Will Illinois school district forgo funding over transgender teen in locker room?

Illinois's largest high school district risks losing $6 million in federal non-discrimination funding by insisting that the student change behind curtains in the girls' locker room, citing other students' discomfort. 

The state of Illinois's second largest high school district has one month to decide which it values more: a transgender student's wish to be treated as a 'normal person,' or other students' and adults' concerns over privacy.

The student at the center of the case, who was born male but has identified as female for many years, is receiving hormone therapy, The New York Times reports, and her suburban Illinois high school has honored her wish to go by a female name and pronouns, in keeping with district policy. She also uses women's restrooms.

When it comes to changing rooms, however, the Palatine Township High School District 211 insists that she change behind a privacy curtain, which the American Civil Liberties Union claims is discrimination, saying the student, who has not been named, could not "participate equally." 

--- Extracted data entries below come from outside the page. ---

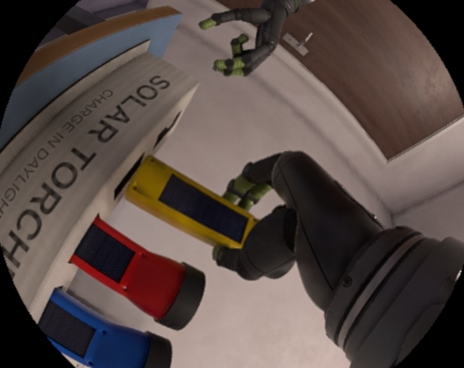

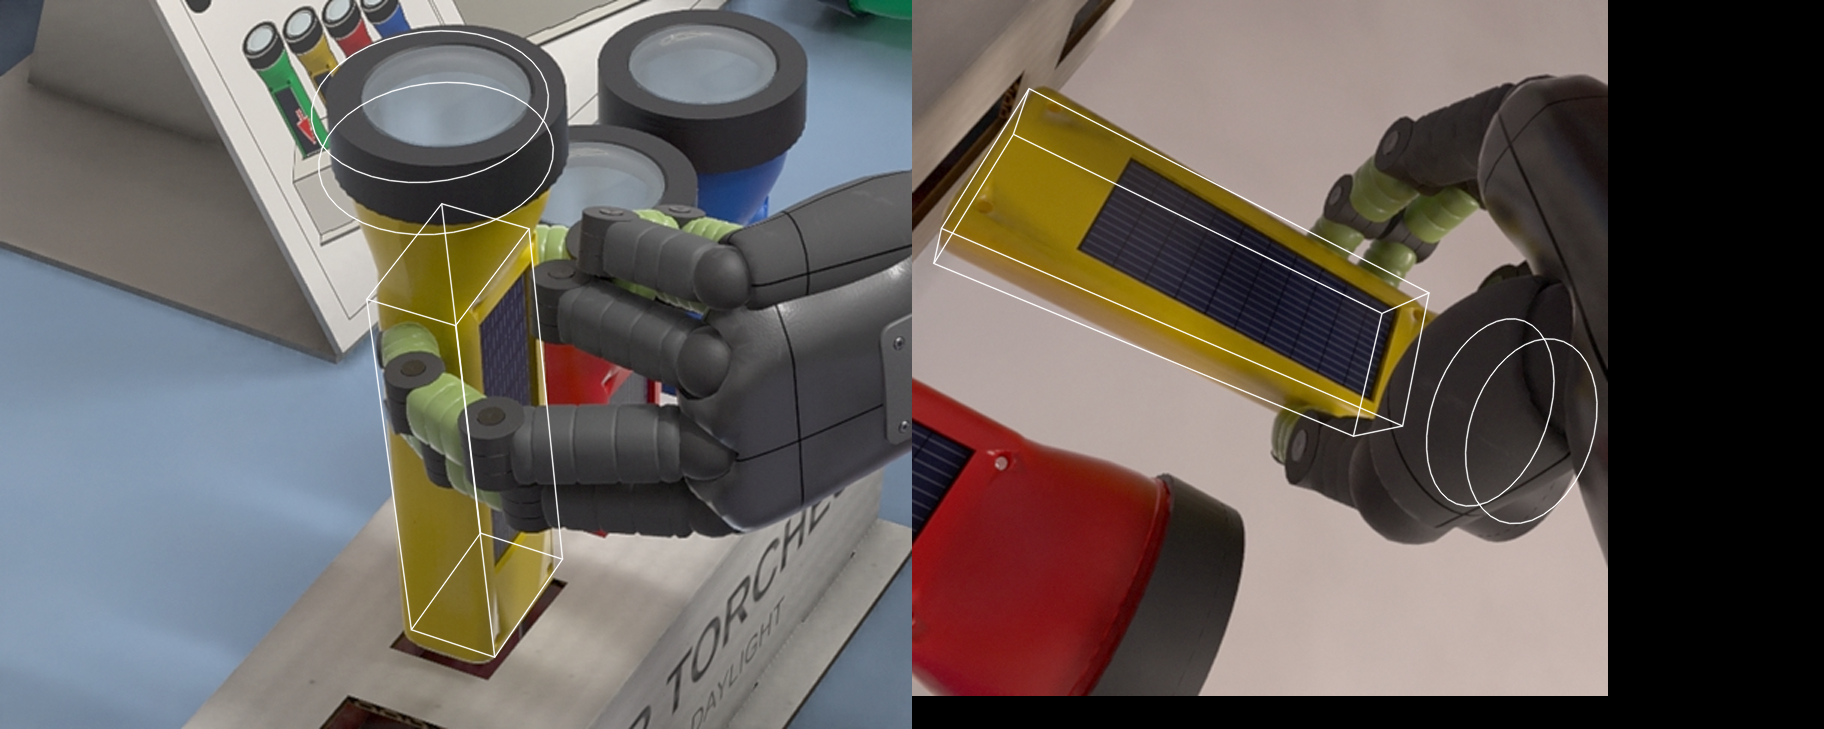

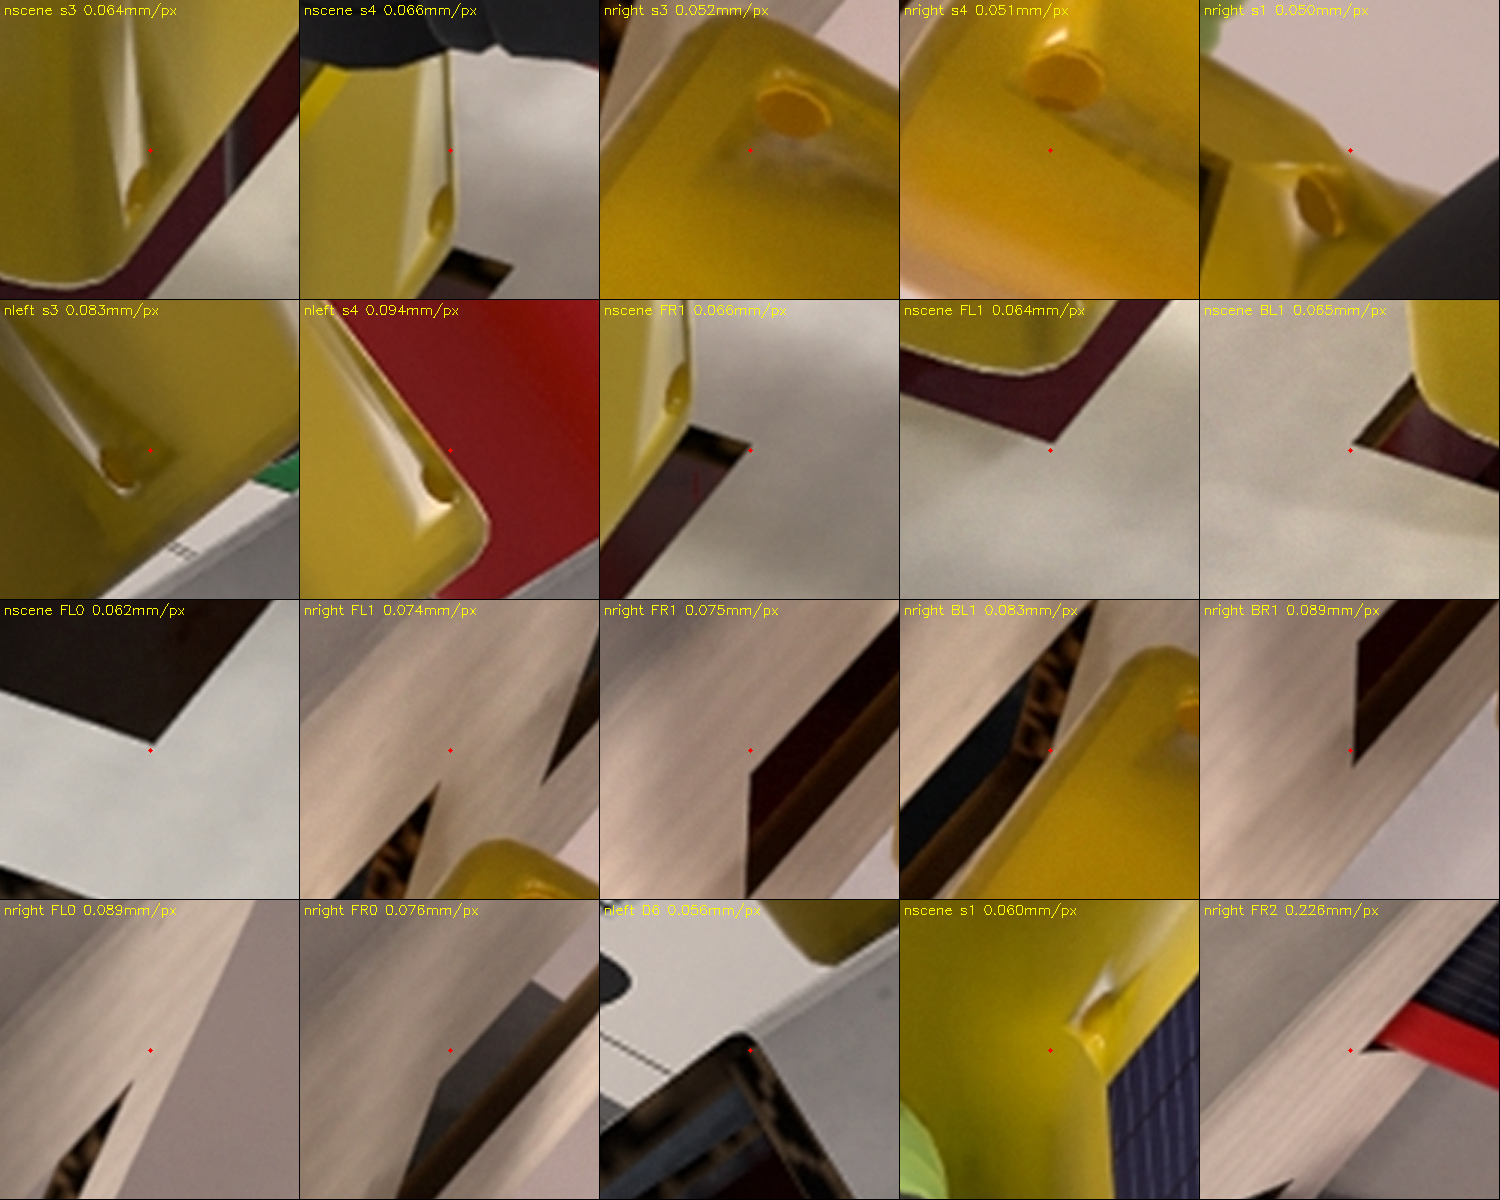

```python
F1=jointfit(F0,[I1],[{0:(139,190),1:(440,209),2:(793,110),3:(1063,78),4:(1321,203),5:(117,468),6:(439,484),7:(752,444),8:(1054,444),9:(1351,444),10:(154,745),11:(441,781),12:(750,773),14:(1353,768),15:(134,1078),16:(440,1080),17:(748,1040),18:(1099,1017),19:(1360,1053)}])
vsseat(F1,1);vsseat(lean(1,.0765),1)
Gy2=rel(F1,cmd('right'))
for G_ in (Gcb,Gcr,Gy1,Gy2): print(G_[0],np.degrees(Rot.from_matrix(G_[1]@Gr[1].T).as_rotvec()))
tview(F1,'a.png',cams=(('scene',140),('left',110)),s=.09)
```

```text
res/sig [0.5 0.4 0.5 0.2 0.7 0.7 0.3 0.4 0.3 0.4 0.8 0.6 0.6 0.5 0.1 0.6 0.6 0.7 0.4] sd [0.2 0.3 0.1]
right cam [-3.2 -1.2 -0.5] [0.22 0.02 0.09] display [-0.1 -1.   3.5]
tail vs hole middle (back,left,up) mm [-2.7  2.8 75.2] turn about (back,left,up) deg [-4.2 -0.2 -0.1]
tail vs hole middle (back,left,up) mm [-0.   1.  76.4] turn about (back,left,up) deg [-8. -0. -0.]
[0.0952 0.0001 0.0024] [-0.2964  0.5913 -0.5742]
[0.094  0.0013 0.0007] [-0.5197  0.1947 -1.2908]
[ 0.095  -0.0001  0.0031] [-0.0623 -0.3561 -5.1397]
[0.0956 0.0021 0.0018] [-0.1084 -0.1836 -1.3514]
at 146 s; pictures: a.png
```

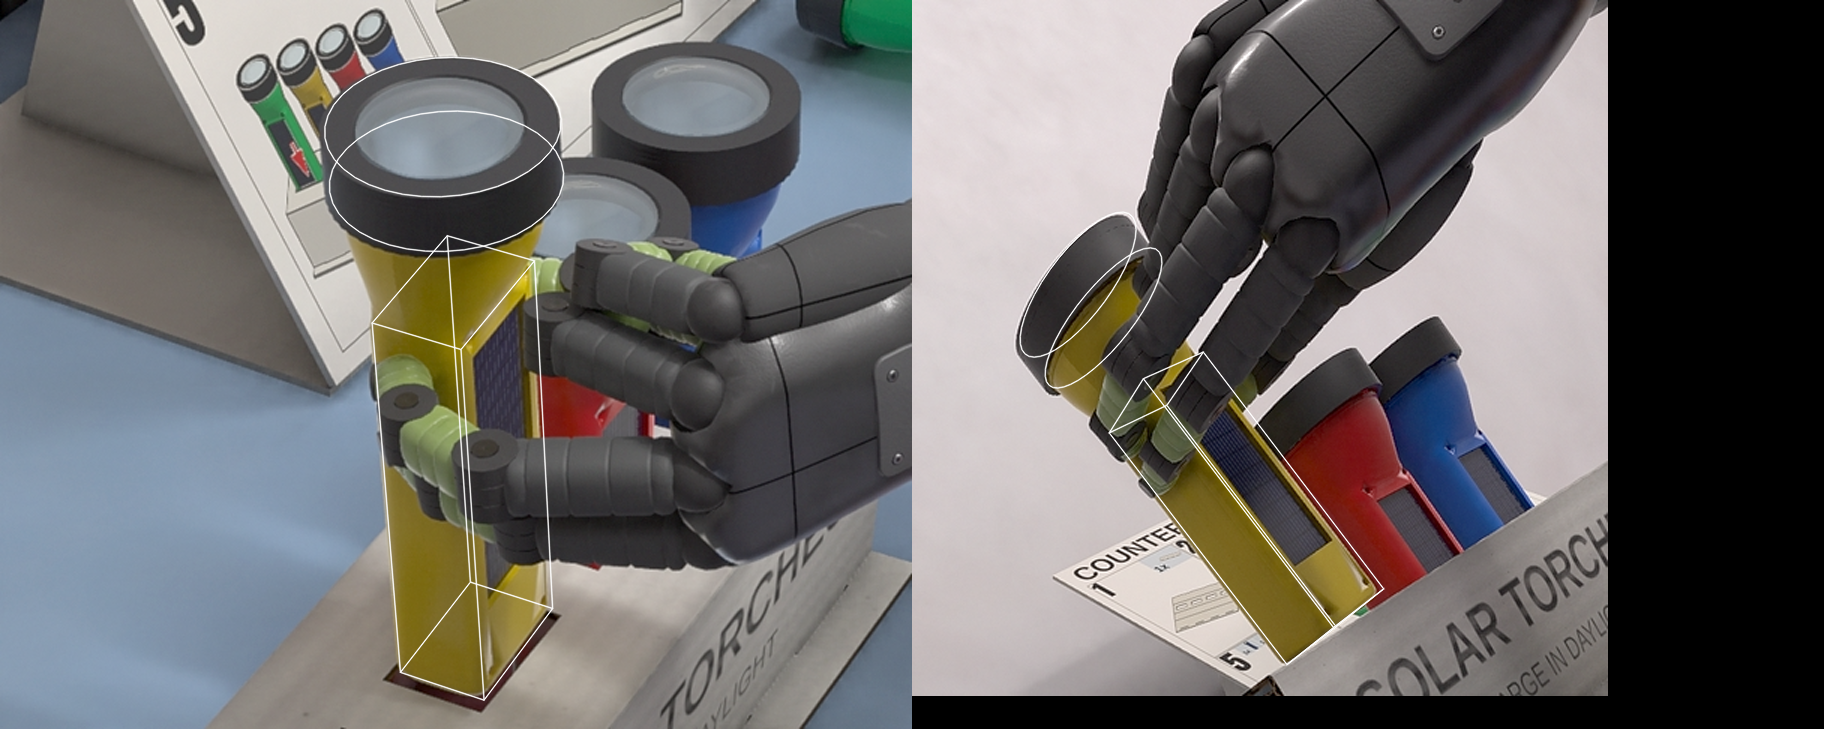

On Monday, the US Department of Education announced that the district had one month to comply, or risk losing millions in Title IX funding.

She has "experienced an ongoing sense of isolation and ostracism throughout her high school enrollment at the school," the department's Office for Civil Rights wrote in a letter to the district superintendent.

But the district insists that privacy curtains are the best solution to honor all students' needs, and denies breaking any law. 

"We condemn any vitriolic messages that disparage transgender identity or transgender students in any way," Superintendent Daniel Cates said in a statement. However, he called the decision "serious overreach" and said that other students' privacy, and perhaps immaturity, made privacy curtains the best option. 

"Students in our schools are teenagers, not adults, and one's gender is not the same as one's anatomy," Dr. Cates wrote. On previous occasions, some students and at least one parent objected to the student changing with her other female teammates.

According to the girl's lawyers, she will most likely continue to use curtains, but wants to do so voluntarily, not under orders from the district.

"It's one thing to say to all the girls, 'You can choose if you want some extra privacy,' but it's another thing to say, 'You, and you alone, must use them.' That sends a pretty strong signal to her that she's not accepted and the district does not see her as girl," ACLU lawyer John Knight told the Chicago Tribune. 

Although the school seems poised to fight the Department of Education's decision, which could possibly lead to the case being referred to the Department of Justice, the order made the plaintiff "extremely happy," according to an ACLU statement: "The district's policy stigmatized me, often making me feel like I was not a 'normal person.' "

The Department of Education has intervened in two similar cases in California, where both districts agreed to let transgender students use the facilities of their choice.

This report includes material from Reuters and The Associated Press.